Erasing History

59  2017-06-24 by indianorphan

I was reading in my daughter's history book, and some of the things I saw, did not sit right with me. It seemed to me they left things out which in turn distorted the truth and manipulated our children's belief about said subject. Does anyone know of any historical facts that have been erased or one you think is being erased by destroying and manipulating words or pictures? Who could be doing this?

66 comments

Can you provide examples from your daughter's book first, please?

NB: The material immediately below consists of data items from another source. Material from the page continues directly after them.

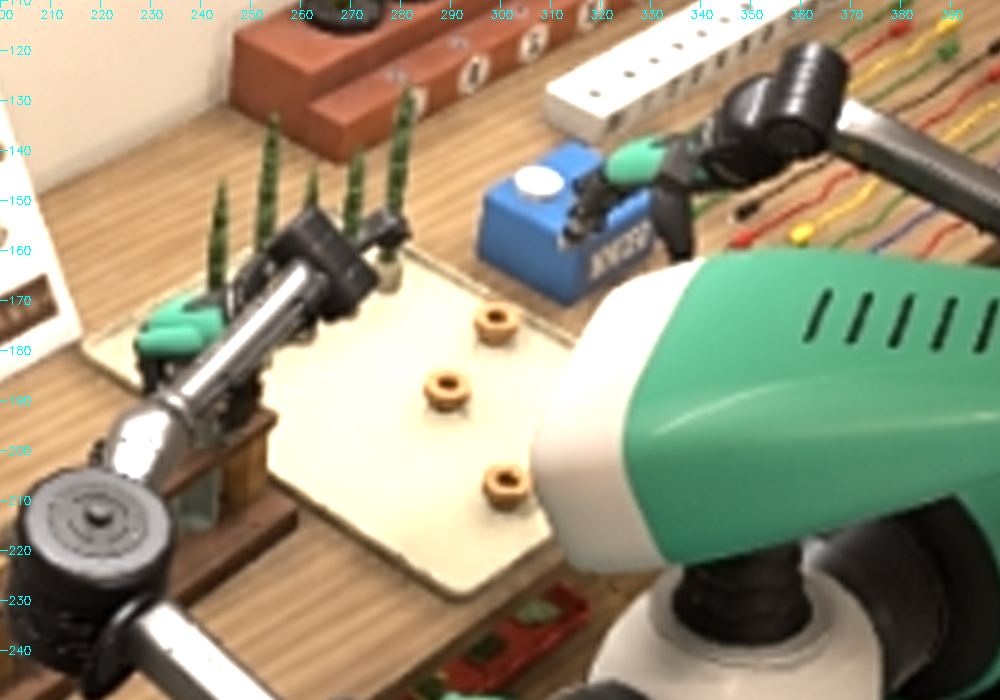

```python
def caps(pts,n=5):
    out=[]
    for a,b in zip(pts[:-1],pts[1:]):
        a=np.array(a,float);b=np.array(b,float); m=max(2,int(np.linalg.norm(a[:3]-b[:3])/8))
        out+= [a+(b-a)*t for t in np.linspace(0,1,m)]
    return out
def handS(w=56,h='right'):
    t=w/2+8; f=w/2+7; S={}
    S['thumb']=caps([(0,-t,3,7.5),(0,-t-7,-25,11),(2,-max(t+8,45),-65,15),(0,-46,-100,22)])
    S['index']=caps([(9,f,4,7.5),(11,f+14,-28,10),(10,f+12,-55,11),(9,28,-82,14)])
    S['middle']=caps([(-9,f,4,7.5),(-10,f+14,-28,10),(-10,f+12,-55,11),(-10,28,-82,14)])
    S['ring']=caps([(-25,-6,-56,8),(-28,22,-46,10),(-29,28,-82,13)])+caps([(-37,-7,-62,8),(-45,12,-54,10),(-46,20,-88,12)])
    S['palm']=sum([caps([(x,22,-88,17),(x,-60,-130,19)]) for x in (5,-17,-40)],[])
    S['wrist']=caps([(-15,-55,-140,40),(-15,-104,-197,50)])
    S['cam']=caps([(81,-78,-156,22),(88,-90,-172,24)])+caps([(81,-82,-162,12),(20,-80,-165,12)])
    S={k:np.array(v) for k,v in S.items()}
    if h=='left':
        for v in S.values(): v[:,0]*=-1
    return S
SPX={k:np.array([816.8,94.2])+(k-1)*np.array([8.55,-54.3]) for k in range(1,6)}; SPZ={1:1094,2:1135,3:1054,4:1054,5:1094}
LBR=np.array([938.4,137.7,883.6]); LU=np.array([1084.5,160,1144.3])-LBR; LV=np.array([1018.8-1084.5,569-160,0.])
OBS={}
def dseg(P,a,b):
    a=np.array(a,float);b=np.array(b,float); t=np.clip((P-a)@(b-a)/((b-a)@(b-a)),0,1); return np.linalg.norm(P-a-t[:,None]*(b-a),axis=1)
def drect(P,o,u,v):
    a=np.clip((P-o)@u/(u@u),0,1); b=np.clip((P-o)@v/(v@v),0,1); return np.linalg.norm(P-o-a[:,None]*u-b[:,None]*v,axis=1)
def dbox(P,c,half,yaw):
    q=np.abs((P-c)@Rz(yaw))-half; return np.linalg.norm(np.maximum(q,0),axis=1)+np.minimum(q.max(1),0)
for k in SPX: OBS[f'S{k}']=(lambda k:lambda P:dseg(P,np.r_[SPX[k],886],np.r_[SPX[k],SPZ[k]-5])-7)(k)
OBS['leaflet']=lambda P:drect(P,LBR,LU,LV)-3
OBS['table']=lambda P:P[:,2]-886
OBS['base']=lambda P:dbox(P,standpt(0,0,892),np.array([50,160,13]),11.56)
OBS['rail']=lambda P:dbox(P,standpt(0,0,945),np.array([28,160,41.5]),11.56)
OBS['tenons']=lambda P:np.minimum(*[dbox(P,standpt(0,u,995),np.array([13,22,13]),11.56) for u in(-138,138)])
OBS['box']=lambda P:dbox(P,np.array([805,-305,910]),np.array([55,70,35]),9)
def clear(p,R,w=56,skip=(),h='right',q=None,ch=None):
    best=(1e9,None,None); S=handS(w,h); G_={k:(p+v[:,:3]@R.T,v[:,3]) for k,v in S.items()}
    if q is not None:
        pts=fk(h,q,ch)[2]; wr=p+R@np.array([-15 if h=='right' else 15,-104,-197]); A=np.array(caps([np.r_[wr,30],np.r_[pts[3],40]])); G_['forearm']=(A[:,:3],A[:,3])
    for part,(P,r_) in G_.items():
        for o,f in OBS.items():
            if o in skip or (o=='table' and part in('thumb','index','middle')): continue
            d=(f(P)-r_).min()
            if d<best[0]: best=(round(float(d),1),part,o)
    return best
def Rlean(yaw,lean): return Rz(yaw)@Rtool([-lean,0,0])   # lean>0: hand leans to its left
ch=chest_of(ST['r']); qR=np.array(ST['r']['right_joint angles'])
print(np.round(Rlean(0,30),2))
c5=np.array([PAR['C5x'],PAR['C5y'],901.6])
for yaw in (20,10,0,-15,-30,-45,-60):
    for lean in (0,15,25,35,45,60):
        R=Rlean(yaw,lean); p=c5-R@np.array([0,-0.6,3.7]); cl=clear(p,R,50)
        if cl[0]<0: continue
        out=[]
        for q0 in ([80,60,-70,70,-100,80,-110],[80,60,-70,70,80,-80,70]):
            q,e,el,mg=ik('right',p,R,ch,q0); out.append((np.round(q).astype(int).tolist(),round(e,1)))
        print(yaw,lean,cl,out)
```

While we are waiting for the OP to do as you requested, I have a question for you: what is the oldest book you have read, with your own eyes? If it is less than 200 years (as is the case for most of us), why do you take that 'thousands of years of history' on faith?

When I lived in Paris & frequented Shakespeare & Company and got to know the (now late) owner, I did reach through some of the books in the rare book room that were older than 200 years, but they were all fiction, as I recall.

The oldest book I own is the second volume of the Freemasonry Dictionary, from the early 1910s.

Ooh? What's the most interesting thing you learned from the Freemasonry dictionary?

Honestly, it was kind of a letdown. I didn't really spend all that much time in it. I should go back for more.

This thread led me to check how old the oldest book I own is. I have some old spelling and grammar texts from 1886, but the oldest one is a "history" book.

Published 1883. Error's Chains: How Forged and Broken. A complete, graphic, and comparative history of the many strange beliefs, superstitious practices, domestic peculiarities, sacred writings, systems of philosophy, legends and traditions, customs and habits of mankind throughout the world, ancient and modern.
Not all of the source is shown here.